This is the Upgrade and Modification page for the Porsche 968 Project

Rear Suspension

Preparation work

I purchased a used set of torsion mounts, and arms from eBay, so I could do the required drilling and machine on the set, before disassembling the car.  There is a good few hours to remove the old rubber bushings from the arms.  Messy and smelling when you have to heat and peel the vulcanized rubber off of the torsion arm tube.  The big advantage is being to do this work over a period of time, as I did, prior to taking your car apart.  It also will allow me to remove the whole suspension and return it to stock, if I choice.

Before

Jack Stands are behind the wheel wells, the jack in view is only as a safety backup.  Never work under a car with just jacks!  I removed the side sills, which made working on the rear suspension much easier.

Disassembly

Once you get the shock loosened, and the torsion bar is at full droop.  Mark the line of the arm onto the banana arm. Note on my car the eccentric is set to the lowest position.

I used a scissor jack under the hub to lower the axles.  The banana arm is unbolted, and the shock is removed.  The suspension is at full droop, and the banana arm is marked.

 

Torsion arm is removed.  Getting the mount past the inner stand mount requires dropping the suspension quite a ways. (Removing the inner lift point makes the job very easy.  I noticed many of the full race cars don't have this lift point) Also, note that the brake line as been released from its clip, and the inside a-arm mount as been unbolted (Not visible).

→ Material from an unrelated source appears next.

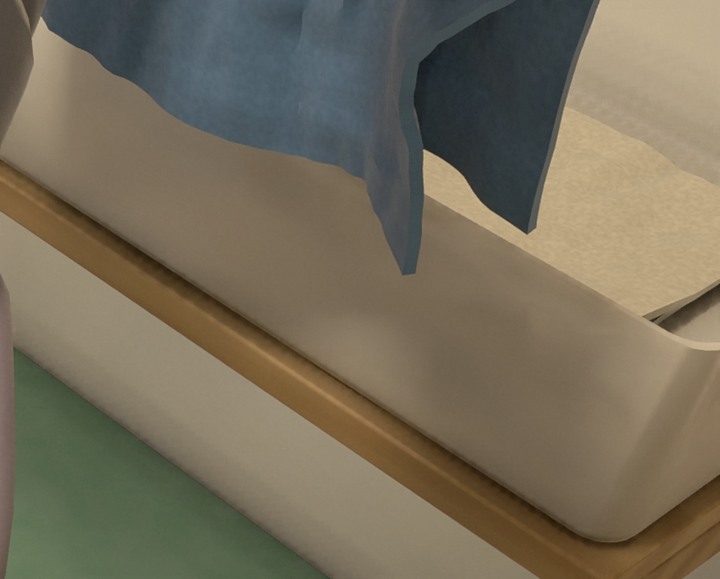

The cross arm is resting on the exhaust.

Installation Begins

Using a sanding drum on a drill, cleanup all the burrs from inside the cross arm, and wet down the Polybronze bushing and press in.  If the mount is smooth inside, this can be hard pressed in by hand.  Once it is fully mounted, you will need to drill a hole for the Grease fitting.  The directions I received for Elephant Racing Polybronze stated to drill a 1/16" hole.  That is fine for the pilot hole, but will require a larger hole before you can tap the M5 thread for the grease fitting.  Lube it heavily with a synthetic grease before you slide in the torsion arm.

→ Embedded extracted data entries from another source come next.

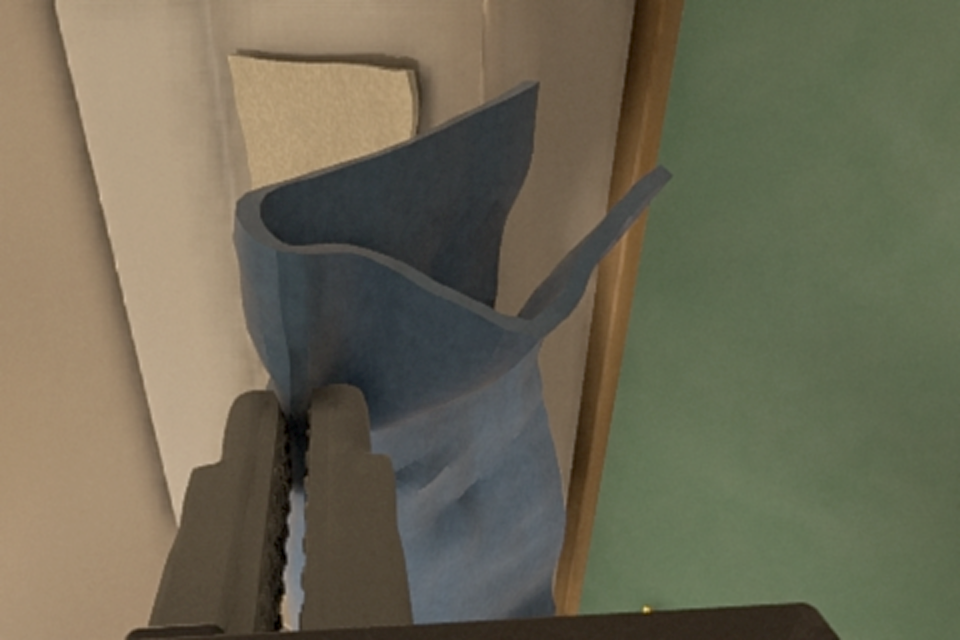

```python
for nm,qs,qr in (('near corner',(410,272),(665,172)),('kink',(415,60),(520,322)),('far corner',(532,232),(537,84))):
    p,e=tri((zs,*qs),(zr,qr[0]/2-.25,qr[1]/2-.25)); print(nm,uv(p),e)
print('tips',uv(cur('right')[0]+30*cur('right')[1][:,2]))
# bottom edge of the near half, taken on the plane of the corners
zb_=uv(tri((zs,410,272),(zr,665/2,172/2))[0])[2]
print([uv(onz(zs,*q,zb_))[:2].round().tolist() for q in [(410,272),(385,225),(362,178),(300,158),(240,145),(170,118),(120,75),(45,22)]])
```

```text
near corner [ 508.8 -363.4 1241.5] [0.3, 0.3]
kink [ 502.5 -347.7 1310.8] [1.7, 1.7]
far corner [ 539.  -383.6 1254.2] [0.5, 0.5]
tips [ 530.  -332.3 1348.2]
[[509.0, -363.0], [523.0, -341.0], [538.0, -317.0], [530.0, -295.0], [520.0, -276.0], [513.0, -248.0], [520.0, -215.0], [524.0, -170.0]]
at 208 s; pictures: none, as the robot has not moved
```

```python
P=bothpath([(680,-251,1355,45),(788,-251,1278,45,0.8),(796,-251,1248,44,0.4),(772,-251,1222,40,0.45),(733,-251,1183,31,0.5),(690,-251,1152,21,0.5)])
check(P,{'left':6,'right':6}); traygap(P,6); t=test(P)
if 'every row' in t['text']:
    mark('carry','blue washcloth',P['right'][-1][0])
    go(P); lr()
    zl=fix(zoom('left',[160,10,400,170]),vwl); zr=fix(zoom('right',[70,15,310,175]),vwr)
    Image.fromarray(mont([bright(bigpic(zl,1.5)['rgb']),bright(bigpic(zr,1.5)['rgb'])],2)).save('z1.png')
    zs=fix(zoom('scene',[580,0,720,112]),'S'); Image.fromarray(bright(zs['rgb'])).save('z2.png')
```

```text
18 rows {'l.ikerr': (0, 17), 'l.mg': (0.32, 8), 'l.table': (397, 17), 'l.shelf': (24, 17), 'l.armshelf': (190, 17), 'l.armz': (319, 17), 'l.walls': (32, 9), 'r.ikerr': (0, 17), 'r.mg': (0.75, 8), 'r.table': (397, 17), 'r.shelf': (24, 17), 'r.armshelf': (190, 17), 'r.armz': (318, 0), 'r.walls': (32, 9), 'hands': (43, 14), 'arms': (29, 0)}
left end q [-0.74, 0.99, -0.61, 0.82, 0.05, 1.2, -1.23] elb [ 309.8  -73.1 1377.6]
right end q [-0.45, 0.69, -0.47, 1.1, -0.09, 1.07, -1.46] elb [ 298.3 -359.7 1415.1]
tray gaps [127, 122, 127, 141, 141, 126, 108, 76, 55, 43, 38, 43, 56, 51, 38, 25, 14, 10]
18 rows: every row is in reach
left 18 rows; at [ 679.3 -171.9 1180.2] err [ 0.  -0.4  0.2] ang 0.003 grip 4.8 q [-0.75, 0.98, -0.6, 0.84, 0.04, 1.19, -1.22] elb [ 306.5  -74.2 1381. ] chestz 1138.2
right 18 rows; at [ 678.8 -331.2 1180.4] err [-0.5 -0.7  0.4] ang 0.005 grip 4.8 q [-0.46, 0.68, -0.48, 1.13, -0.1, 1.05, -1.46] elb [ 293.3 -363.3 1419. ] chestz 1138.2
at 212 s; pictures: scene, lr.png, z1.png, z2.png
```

The torsion bar and arm is installed.  The alignment was set to have full droop here with the eccentric set to center.  This lined up with where I had lined with the eccentric at full low.  This gave me a fairly good baseline for a 330mm rear ride height.  This is was one inner tooth, as I recall.

Note: Don't make the same mistake I did here.  Make sure you install the inside torsion arm bolt before you install, else you will need to pull it back out to install.

 

Assembled, and all the bolt I've painted to confirm torque, and to check if they loosen!

The Rear Shock Installation.  The top rubber bushing has a flashing on it from the factory.  You make the surface flush with the steel inner bushing, else it will stick when you attempt to install in on the the top slot of the shock housing. 

 

Note the sway bar is still out of the car.

Alignment

Needless to say, after disassembly and installation, the alignment was WAY OFF.  After spending a few hours with Chris at EuroTire, the alignment was spot where I wanted it.

Chris setting up up for the alignment

Nearly there with me in the car.  Goal alignment was:

Front Camber -2.0

Caster 2.5+

Front Toe - Minimal

Rear Camber -1.6

Rear Toe 0.06

 

Corner Balance

Here is the rough cut at the balance.  2887lb wet with stock interior, Momo Seats, stock battery, floor mats and a roll bar with harnesses.  1/4 tank of gas.  Better than expected.  That puts it at 3040lb with driver.  Chris had to careful go back and forth between alignment and corner balance to get to the ultimate goal.

Final results with Driver

Some room to handle the smaller battery (-15lb) , passenger side harness (+8lb), and more then a 1/4 tank of gas!